I didn't take lessons. My dad was my first and foremost instructor- he was the real musician in the family. My grandfather and uncle could play acoustic, but neither could ever really read notes. But sax wasn't my stairway to the musical world- that was piano. I started a good seven years ago, coming in and out of lessons. There were a few solid years, but I was impatient. I was a perfectionist. Perfectionism is something musicians can use to their advantage- if they know how to control it.
Had it been my way, my piano lessons would have begun with jazz theory and how to "swing" eighth notes. But I was six years old. Not only was I too young for jazz theory, I was the perfect opportunity to be molded into what I like to call an anti-jazz, classical loving, prodigy revealing mastermind pianist. I wasn't against classical at the time- I was really still too young to delegate which of the styles I preferred. My instructor had me under her wing, and her wing had classical written all over it. It was in 7th grade that I joined my school's jazz band, and started taking jazz sheets to her when I needed a little help. That's when I discovered her ultimate distaste in jazz- how it wasn't an art form, how it could never be considered music, and how classical training should always come before that ugly form of whatever that "music" is.
For some reason, this hurt my feelings.
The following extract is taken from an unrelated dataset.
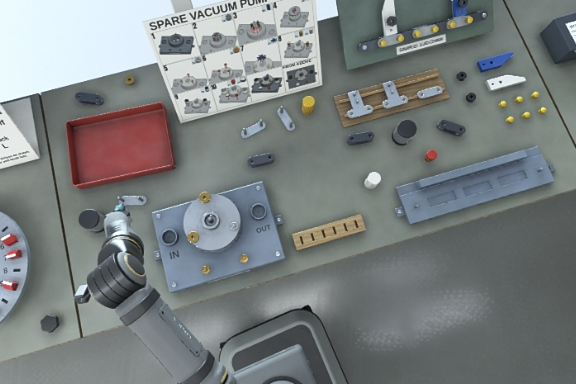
I wasn't jazz. I wasn't the music itself. So why were her words stinging me like nettles? Because I loved the music. I sat home in the late hours of the night, listening and marveling at Miles Davis and Charlie Parker. Maybe because I worked so hard at the music, for it was harder than anything my teacher had given me- classical or otherwise. Perhaps it was the fact that this music brought on a feeling of accomplishment for me, when I learned the songs. When I could sit down and play a Miles Davis tune like Milestones, a recognizable piece, I had that feeling of accomplishment. Or...was it something else? What else could there possibly be, to explain this feeling of anger towards my teacher for saying these words? For the mere reason that jazz was now a part of me- its sounds, artists, improvisation, and that inexplicable feeling of joy I get when I hear and play it. But the improvisation? Well, that would come back to haunt me.
“Let’s hear you, Chloe.” I stuck a size 3 Vandoren in my mouth and moistened it. Put it on the mouthpiece, tighten the ligature...I pressed down the Eb key with my pinkie finger to warm it up. Eb always got stuck. And then I started to play. My part wasn't mediocre- but it wasn't advanced stuff either. More or less, my solo was just whatever I could improv (slang for improvise) at that moment. So what I was playing now might not be what I’d be playing at the show.
"Ah..." Leah winced. She was picking up on the fact that every time we rehearsed, my bit sounded different. "Do you think you could just, kinda, stick to one riff?” I looked her right in her eyes. They shone like crystals, with not a glimmer of a bad intention. Leah knew I was an improviser. Everyone did. I didn’t like to stick the norm of things.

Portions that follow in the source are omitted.